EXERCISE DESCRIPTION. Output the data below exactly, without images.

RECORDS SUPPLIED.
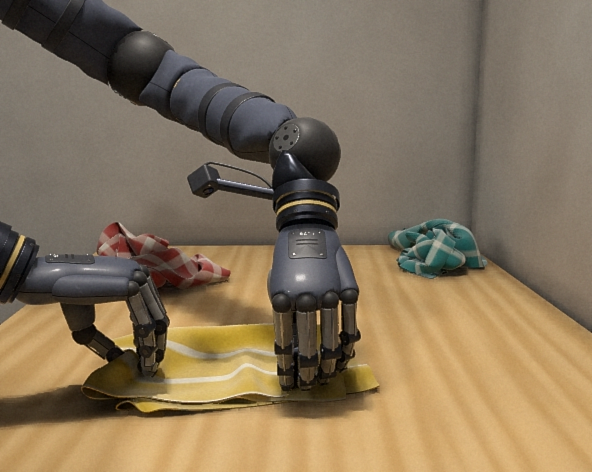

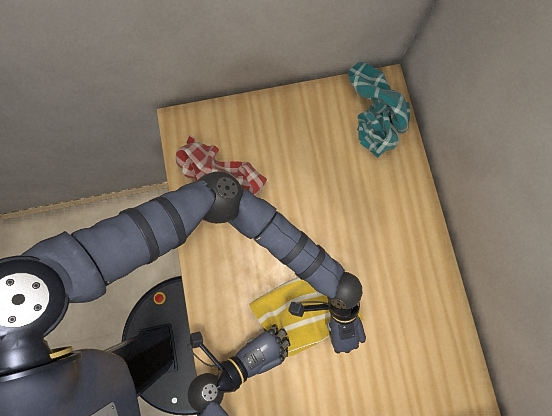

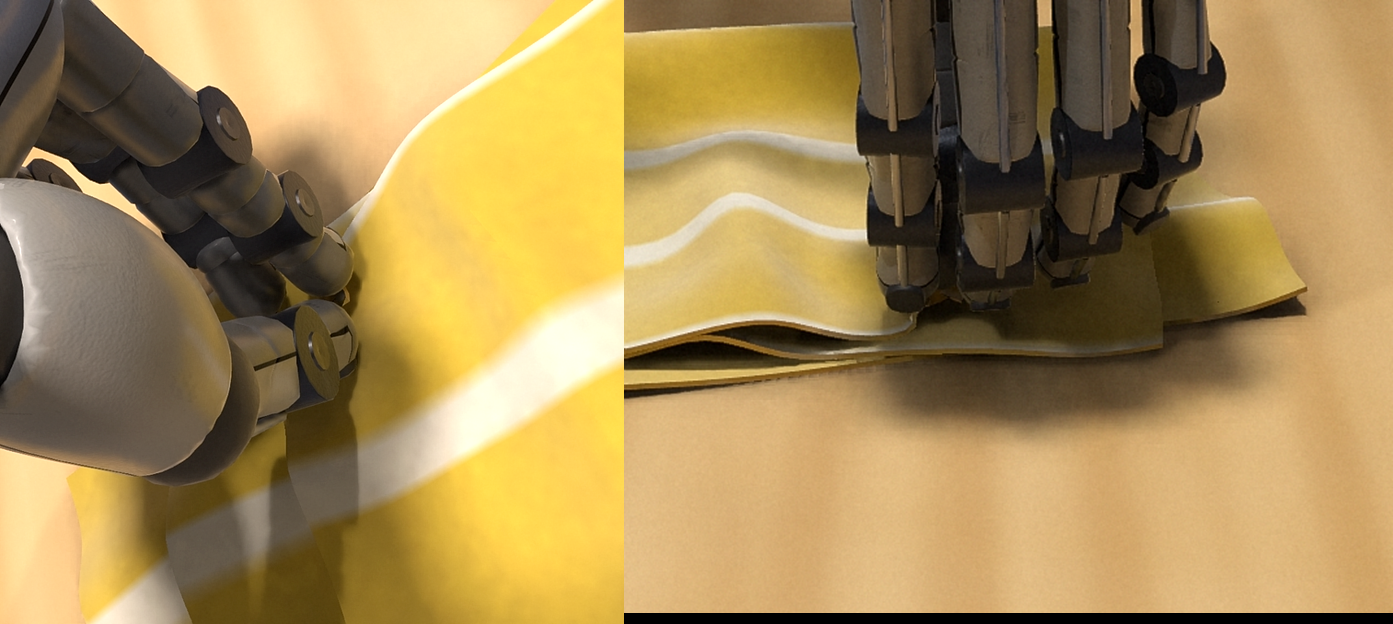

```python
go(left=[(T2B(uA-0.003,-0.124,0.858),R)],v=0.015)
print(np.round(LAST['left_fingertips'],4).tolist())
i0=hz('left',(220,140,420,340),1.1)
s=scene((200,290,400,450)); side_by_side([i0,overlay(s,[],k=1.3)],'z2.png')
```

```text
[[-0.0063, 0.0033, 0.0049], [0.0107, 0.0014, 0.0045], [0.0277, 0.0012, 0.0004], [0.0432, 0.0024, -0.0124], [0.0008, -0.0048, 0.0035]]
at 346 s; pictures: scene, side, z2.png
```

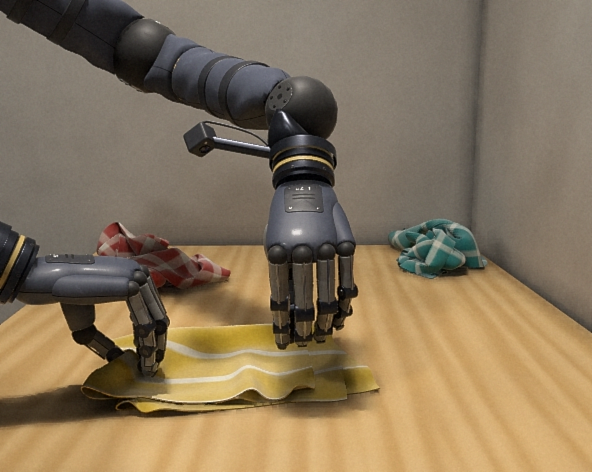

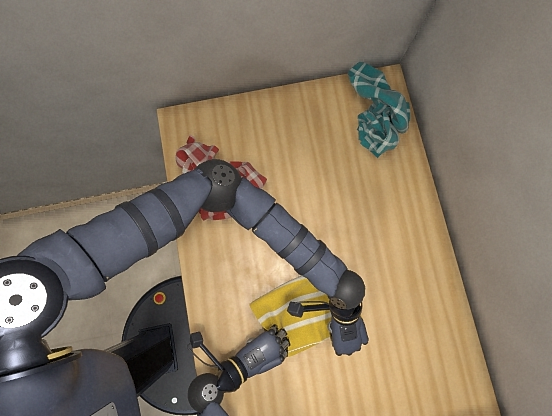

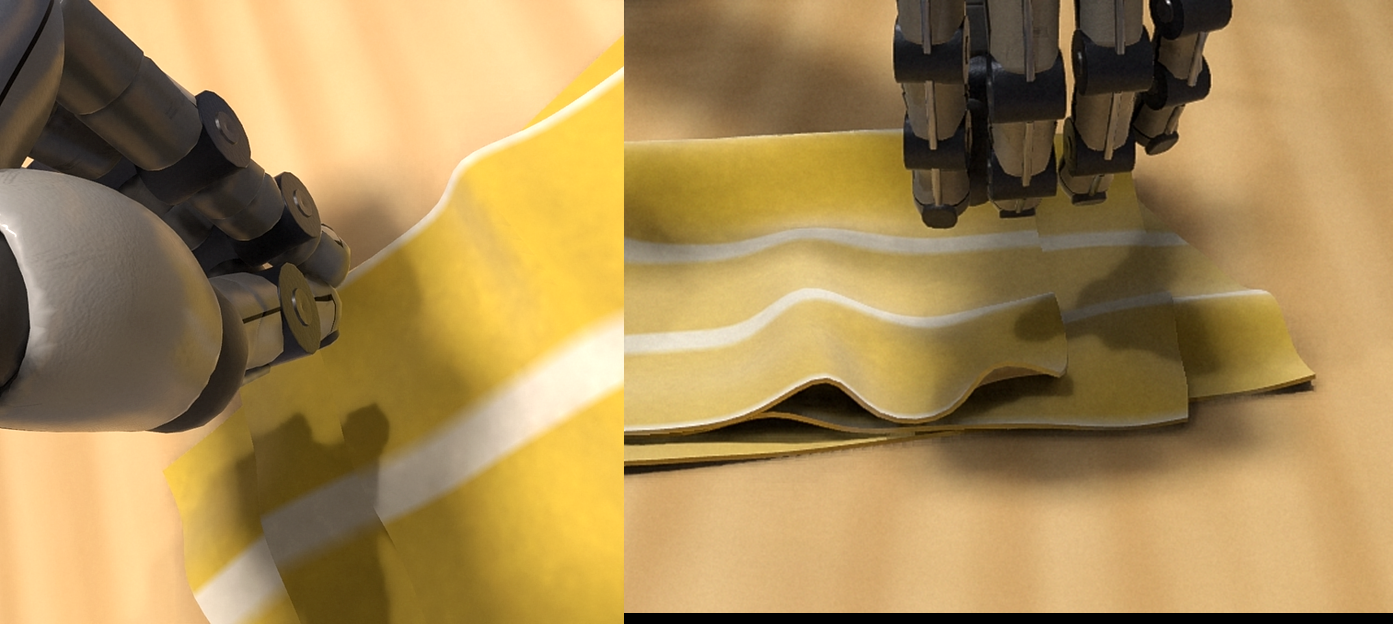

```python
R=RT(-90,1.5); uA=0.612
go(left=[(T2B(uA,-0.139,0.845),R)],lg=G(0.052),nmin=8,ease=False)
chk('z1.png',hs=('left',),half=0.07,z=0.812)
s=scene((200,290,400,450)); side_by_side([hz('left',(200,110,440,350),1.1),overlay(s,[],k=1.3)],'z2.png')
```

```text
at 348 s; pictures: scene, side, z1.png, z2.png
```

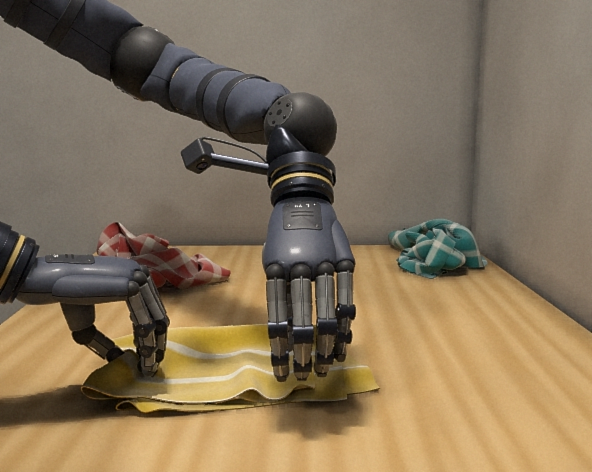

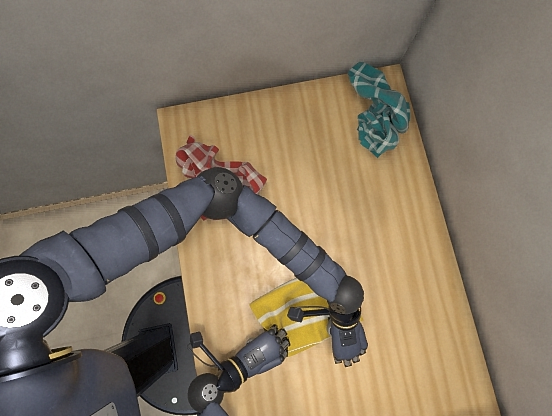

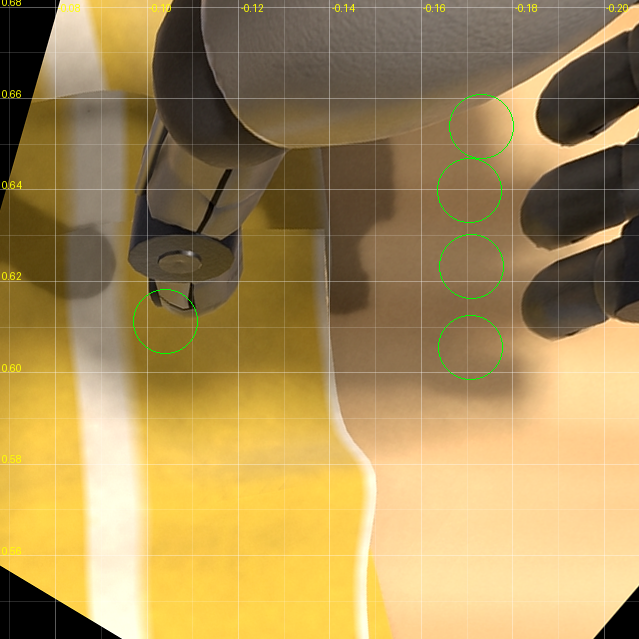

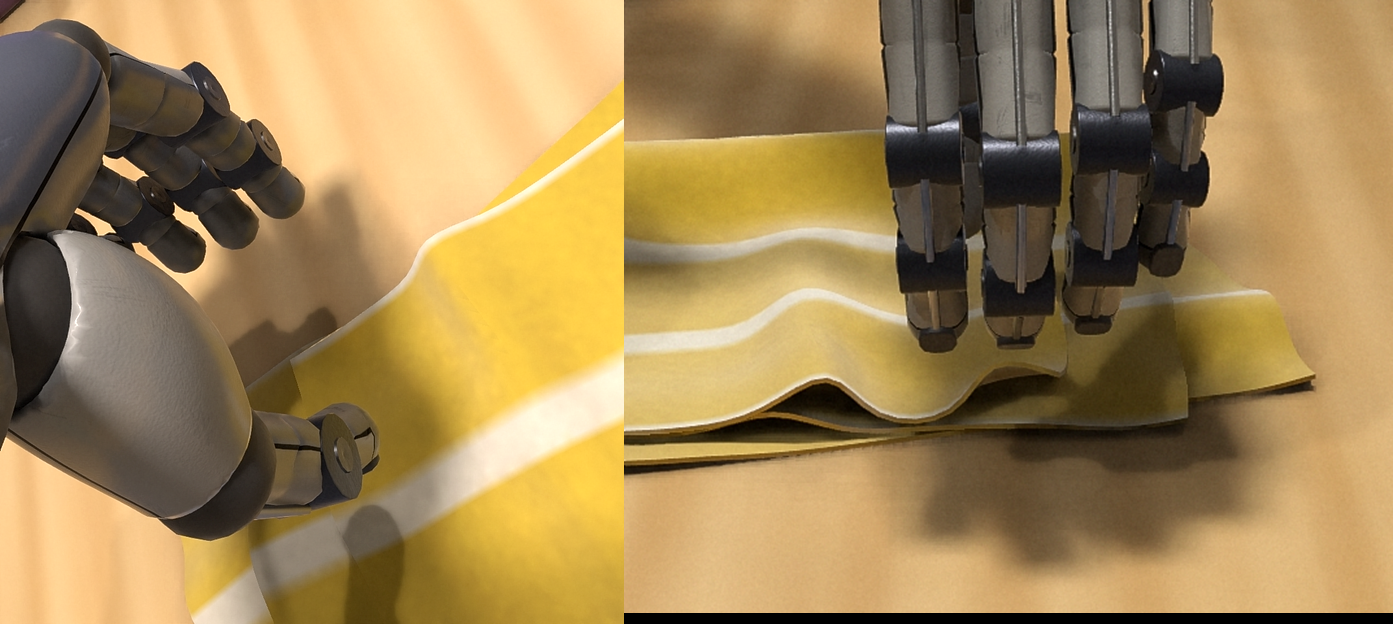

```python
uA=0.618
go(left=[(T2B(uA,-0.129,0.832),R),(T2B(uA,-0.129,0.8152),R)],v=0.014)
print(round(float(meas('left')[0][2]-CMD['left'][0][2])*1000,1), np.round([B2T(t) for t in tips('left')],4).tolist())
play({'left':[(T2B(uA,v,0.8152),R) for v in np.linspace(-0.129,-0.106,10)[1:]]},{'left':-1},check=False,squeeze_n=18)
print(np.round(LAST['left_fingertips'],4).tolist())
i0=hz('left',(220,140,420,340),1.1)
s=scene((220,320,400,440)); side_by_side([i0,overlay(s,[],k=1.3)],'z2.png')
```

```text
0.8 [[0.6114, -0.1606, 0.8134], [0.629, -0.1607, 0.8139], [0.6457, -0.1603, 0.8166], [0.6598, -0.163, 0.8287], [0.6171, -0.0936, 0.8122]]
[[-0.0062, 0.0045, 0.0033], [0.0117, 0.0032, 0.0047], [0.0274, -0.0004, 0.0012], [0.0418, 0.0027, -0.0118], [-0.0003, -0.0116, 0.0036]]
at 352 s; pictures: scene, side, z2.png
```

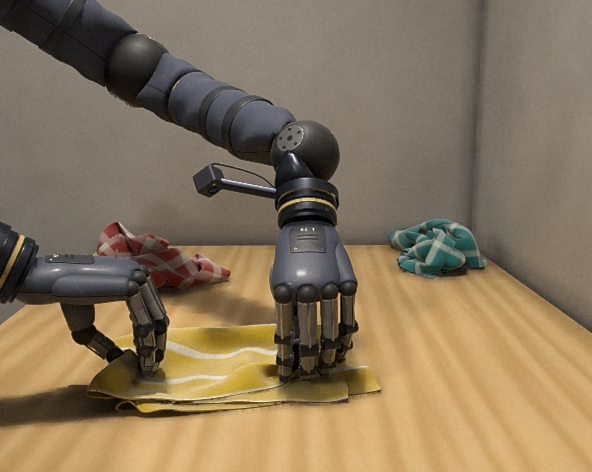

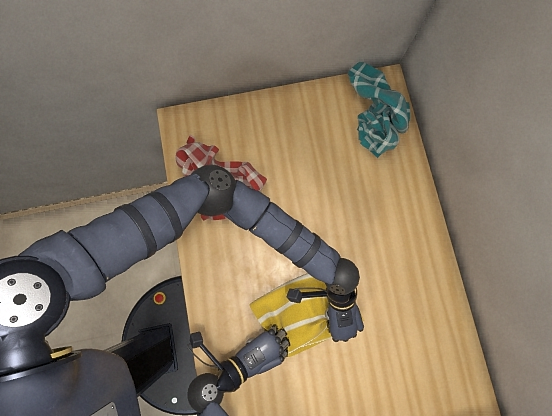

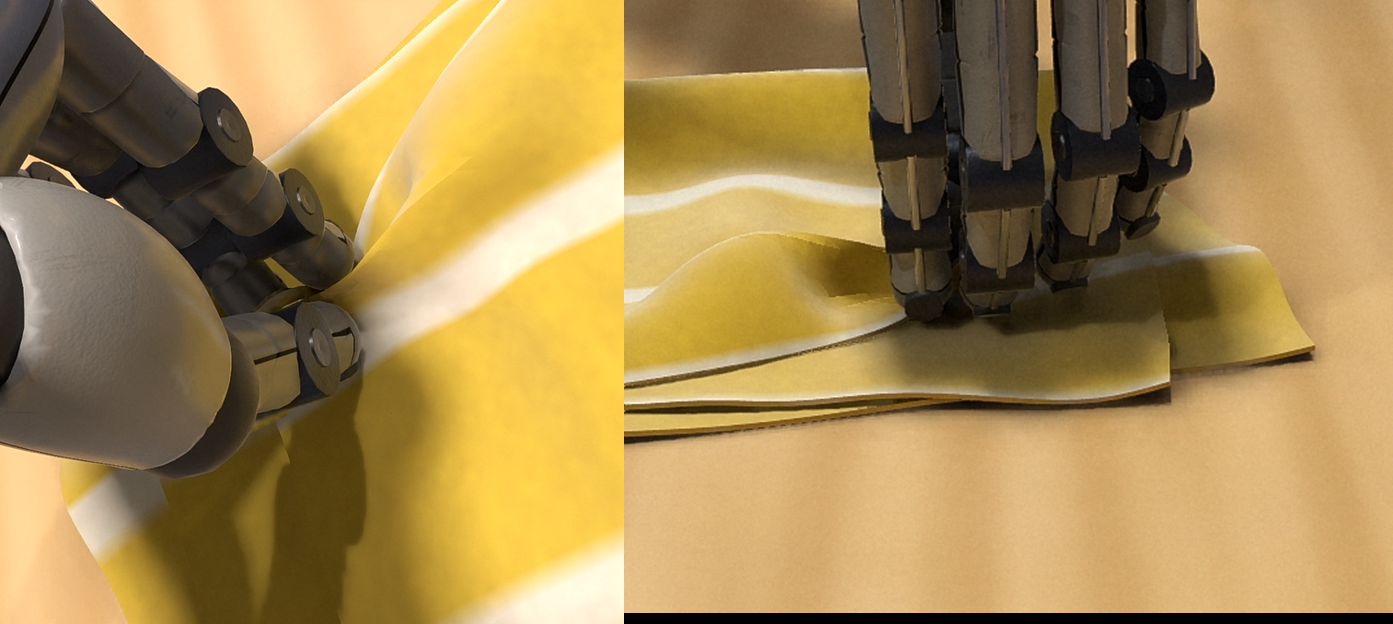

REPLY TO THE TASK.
```python
go(left=[(T2B(uA-0.003,-0.124,0.858),R)],v=0.015)
print(np.round(LAST['left_fingertips'],4).tolist())
i0=hz('left',(220,140,420,340),1.1)
s=scene((200,290,400,450)); side_by_side([i0,overlay(s,[],k=1.3)],'z2.png')
```

```text
[[-0.0063, 0.0033, 0.0049], [0.0107, 0.0014, 0.0045], [0.0277, 0.0012, 0.0004], [0.0432, 0.0024, -0.0124], [0.0008, -0.0048, 0.0035]]
at 346 s; pictures: scene, side, z2.png
```




```python
R=RT(-90,1.5); uA=0.612
go(left=[(T2B(uA,-0.139,0.845),R)],lg=G(0.052),nmin=8,ease=False)
chk('z1.png',hs=('left',),half=0.07,z=0.812)
s=scene((200,290,400,450)); side_by_side([hz('left',(200,110,440,350),1.1),overlay(s,[],k=1.3)],'z2.png')
```

```text
at 348 s; pictures: scene, side, z1.png, z2.png
```





```python
uA=0.618
go(left=[(T2B(uA,-0.129,0.832),R),(T2B(uA,-0.129,0.8152),R)],v=0.014)
print(round(float(meas('left')[0][2]-CMD['left'][0][2])*1000,1), np.round([B2T(t) for t in tips('left')],4).tolist())
play({'left':[(T2B(uA,v,0.8152),R) for v in np.linspace(-0.129,-0.106,10)[1:]]},{'left':-1},check=False,squeeze_n=18)
print(np.round(LAST['left_fingertips'],4).tolist())
i0=hz('left',(220,140,420,340),1.1)
s=scene((220,320,400,440)); side_by_side([i0,overlay(s,[],k=1.3)],'z2.png')
```

```text
0.8 [[0.6114, -0.1606, 0.8134], [0.629, -0.1607, 0.8139], [0.6457, -0.1603, 0.8166], [0.6598, -0.163, 0.8287], [0.6171, -0.0936, 0.8122]]
[[-0.0062, 0.0045, 0.0033], [0.0117, 0.0032, 0.0047], [0.0274, -0.0004, 0.0012], [0.0418, 0.0027, -0.0118], [-0.0003, -0.0116, 0.0036]]
at 352 s; pictures: scene, side, z2.png
```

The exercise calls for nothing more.